Spatial domaining of highly variable continuous geometallurgical data

An outcome of geometallurgical mapping and modeling is the generation of continuous down hole profiles of quantitative geometallurgical attributes at assay scale. These attributes vary from traditional routine data collection methods such as assays and geotechnical logging (e.g. RQD, Fracture Frequency), to new measurements including petrophysical attributes, EQUOtip hardness data and modelled estimates of metallurgical performance indices (e.g. A*b, BMWi). Highly variable continuous geometallurgical data with high spatial resolution can make it difficult to identify spatially continuous domains. An automated method based on the well known time series analysis technique of cumulative summation (CuSum) has been developed which uses statistical analysis to identify domain boundaries in down hole profiles.
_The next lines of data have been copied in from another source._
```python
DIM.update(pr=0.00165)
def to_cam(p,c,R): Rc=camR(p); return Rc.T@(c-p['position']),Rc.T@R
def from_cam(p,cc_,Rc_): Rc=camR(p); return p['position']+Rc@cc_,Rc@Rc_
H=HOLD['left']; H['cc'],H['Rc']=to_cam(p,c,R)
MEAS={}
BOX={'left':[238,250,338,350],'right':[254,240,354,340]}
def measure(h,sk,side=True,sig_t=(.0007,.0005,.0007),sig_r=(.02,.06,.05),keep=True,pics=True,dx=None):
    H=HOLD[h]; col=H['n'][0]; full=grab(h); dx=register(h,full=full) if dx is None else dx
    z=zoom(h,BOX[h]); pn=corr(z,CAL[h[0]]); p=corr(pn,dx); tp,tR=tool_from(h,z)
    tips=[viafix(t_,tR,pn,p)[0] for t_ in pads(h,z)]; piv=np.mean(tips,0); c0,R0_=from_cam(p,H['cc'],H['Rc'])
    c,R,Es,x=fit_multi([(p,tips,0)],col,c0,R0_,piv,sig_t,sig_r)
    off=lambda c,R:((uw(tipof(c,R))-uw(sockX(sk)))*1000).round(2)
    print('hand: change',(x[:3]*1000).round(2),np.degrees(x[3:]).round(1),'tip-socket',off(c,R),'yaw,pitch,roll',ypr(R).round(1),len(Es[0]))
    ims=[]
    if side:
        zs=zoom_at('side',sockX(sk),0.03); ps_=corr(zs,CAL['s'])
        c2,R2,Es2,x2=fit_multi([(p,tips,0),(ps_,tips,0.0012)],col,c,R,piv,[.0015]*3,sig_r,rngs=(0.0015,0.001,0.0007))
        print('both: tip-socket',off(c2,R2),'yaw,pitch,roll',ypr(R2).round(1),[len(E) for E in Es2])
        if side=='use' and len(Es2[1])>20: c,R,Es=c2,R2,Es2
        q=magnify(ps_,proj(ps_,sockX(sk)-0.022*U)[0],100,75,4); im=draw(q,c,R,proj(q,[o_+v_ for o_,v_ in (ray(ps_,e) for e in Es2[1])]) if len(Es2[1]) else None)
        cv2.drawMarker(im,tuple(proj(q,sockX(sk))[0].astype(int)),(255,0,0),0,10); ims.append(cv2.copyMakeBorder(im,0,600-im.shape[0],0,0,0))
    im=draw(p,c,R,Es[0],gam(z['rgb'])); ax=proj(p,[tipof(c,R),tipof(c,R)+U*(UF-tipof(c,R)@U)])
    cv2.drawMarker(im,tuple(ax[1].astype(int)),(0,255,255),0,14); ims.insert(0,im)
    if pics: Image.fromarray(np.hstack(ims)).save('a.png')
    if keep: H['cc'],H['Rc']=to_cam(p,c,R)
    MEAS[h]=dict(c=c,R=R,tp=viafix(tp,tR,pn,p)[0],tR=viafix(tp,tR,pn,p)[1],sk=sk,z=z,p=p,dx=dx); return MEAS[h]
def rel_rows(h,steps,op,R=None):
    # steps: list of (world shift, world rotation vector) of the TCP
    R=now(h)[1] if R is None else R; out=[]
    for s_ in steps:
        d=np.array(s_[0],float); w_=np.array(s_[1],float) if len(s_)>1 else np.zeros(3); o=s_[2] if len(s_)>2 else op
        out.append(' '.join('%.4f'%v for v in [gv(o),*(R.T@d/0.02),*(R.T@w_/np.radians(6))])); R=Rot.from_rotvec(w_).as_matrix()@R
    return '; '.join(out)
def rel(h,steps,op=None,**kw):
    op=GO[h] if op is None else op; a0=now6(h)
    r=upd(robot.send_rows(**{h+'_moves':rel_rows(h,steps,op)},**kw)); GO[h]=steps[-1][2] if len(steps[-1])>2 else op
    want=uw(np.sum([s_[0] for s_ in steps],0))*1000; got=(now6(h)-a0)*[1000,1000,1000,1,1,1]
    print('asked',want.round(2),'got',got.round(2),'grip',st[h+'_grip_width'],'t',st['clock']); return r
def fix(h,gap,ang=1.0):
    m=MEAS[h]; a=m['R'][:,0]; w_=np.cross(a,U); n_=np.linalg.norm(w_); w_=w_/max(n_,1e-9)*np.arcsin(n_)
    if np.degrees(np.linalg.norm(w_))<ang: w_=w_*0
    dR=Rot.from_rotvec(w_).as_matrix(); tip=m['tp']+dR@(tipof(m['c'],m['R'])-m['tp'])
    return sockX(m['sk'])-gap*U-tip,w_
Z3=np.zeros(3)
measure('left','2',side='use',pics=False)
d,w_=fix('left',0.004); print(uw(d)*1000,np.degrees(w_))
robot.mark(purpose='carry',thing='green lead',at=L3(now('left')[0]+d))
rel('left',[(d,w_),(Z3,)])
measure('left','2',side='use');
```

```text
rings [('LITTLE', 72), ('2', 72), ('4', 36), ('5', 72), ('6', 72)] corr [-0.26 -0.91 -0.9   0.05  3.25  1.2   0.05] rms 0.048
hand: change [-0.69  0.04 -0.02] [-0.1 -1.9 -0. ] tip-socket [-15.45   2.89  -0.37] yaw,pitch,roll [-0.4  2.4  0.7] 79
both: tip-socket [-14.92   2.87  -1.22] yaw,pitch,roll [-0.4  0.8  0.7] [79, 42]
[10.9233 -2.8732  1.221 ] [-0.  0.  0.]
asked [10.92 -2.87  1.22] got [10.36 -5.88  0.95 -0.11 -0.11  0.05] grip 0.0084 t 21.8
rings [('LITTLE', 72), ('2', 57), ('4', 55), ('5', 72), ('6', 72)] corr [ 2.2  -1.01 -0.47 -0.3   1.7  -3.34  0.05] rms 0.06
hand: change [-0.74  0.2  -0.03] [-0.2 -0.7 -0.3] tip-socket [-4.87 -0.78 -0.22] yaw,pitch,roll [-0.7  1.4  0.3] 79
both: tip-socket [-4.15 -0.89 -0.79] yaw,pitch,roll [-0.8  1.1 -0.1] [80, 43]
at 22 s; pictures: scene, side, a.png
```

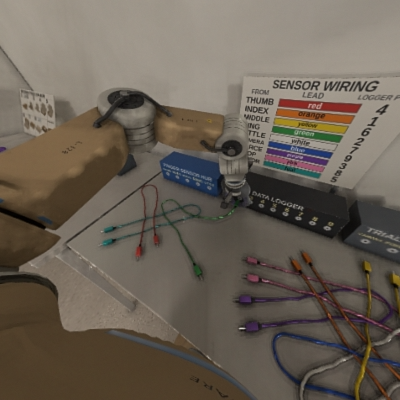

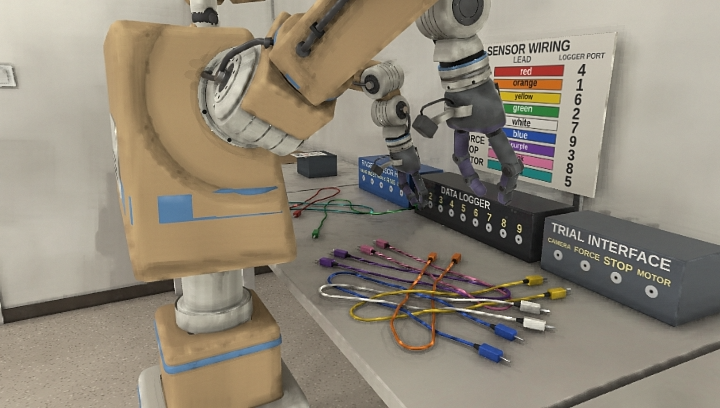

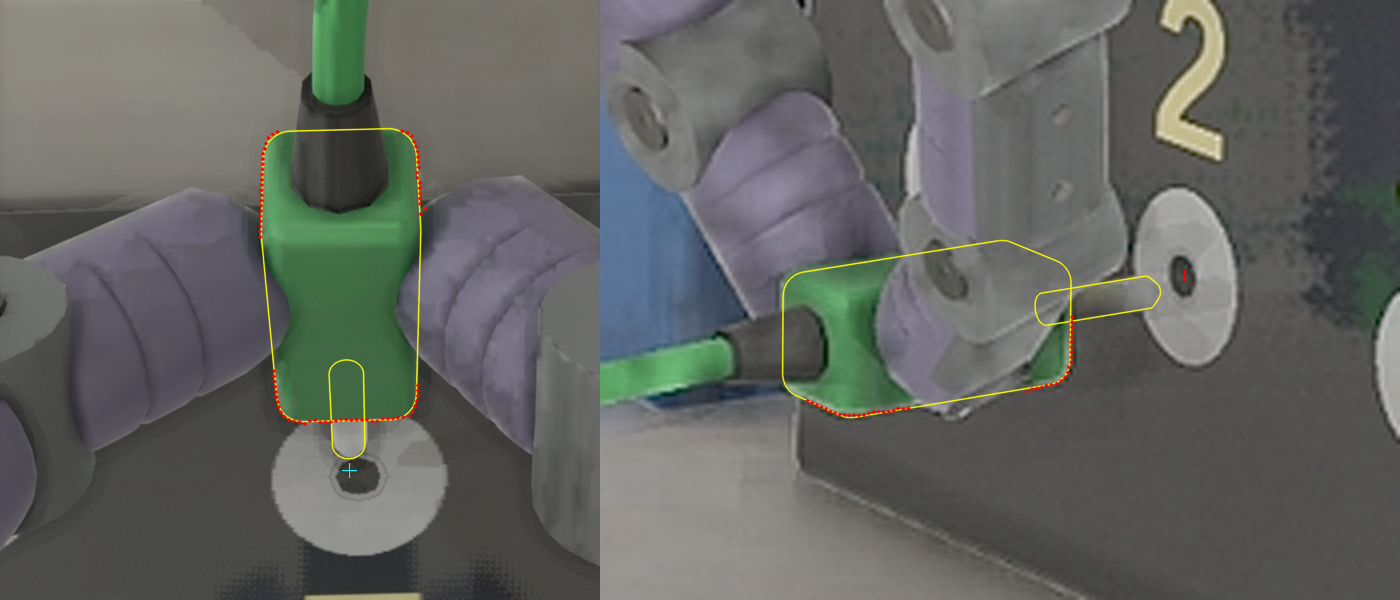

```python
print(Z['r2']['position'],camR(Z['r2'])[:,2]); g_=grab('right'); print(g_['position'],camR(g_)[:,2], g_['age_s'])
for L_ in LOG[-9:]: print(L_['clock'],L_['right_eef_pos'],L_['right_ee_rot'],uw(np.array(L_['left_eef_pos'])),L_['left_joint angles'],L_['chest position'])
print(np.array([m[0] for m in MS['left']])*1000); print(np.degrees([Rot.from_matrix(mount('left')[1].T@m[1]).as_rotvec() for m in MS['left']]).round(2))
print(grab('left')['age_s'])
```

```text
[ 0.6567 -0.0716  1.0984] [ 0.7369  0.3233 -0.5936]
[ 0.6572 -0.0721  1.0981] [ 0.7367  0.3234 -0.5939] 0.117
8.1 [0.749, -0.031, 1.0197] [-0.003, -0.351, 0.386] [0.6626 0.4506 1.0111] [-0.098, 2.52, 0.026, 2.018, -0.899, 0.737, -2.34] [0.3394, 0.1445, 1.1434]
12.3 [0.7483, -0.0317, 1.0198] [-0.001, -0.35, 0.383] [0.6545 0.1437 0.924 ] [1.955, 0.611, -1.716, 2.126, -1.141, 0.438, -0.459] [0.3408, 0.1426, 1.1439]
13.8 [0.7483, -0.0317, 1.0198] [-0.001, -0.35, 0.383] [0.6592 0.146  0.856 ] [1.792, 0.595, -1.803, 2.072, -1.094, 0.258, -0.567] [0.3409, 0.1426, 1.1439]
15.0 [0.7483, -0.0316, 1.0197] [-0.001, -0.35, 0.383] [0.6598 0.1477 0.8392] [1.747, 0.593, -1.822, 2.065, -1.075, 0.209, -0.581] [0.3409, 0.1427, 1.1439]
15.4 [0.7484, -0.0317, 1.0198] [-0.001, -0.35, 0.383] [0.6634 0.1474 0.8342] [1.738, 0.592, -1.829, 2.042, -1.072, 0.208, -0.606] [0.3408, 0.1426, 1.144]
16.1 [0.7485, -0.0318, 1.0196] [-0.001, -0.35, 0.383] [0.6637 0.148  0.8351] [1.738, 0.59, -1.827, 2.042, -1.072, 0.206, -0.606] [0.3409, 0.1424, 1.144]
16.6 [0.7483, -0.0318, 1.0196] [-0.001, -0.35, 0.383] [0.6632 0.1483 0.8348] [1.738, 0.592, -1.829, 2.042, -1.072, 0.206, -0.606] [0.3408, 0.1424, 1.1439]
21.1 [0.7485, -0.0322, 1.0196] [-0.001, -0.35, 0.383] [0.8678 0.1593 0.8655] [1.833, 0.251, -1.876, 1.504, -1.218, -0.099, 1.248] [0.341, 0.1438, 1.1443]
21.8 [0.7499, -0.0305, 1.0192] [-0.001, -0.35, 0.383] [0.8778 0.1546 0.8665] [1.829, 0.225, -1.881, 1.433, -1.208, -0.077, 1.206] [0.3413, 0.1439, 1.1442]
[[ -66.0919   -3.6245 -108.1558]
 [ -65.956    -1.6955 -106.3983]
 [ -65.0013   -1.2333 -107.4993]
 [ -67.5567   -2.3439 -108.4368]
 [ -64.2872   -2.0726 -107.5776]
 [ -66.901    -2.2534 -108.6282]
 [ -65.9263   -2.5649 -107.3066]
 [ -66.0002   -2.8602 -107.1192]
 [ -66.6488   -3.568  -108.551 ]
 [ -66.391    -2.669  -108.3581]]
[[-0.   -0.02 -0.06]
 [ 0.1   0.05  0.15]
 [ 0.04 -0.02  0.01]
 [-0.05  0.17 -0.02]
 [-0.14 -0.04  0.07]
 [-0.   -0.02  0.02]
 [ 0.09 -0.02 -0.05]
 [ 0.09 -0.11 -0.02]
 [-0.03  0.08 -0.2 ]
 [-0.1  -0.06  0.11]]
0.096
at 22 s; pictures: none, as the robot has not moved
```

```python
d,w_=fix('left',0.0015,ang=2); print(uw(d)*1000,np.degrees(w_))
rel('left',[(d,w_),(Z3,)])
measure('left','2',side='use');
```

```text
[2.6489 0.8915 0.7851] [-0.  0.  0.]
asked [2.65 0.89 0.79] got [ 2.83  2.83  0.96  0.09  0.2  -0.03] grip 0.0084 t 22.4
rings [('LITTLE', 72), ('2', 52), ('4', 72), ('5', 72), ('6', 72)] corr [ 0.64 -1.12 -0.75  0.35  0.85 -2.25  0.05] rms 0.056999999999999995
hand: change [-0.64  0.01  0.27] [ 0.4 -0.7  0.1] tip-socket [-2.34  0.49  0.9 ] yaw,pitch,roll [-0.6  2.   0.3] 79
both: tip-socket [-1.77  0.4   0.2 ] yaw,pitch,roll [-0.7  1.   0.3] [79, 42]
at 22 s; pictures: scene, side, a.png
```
A bootstrap analysis automatically identifies potential domain boundary locations with associated confidence levels and a series of t-tests determine the significance of defined populations. A hierarchical clustering algorithm is applied to results to enable data sensitivity to be taken into account. The method produces statistically significant populations and is suitable for application on either single or multiple drill hole datasets. Domains defined preserve the inherent variability of the continuous down hole data and provide a method for scaling up variability data (i.e. assay interval scale) to mine scale (i.e. bench scale, block model). A major advantage of the method is its ability to provide suitable input parameters for use in spatial modeling of non-additive and non-linear geometallurgical attributes through conditional simulation techniques.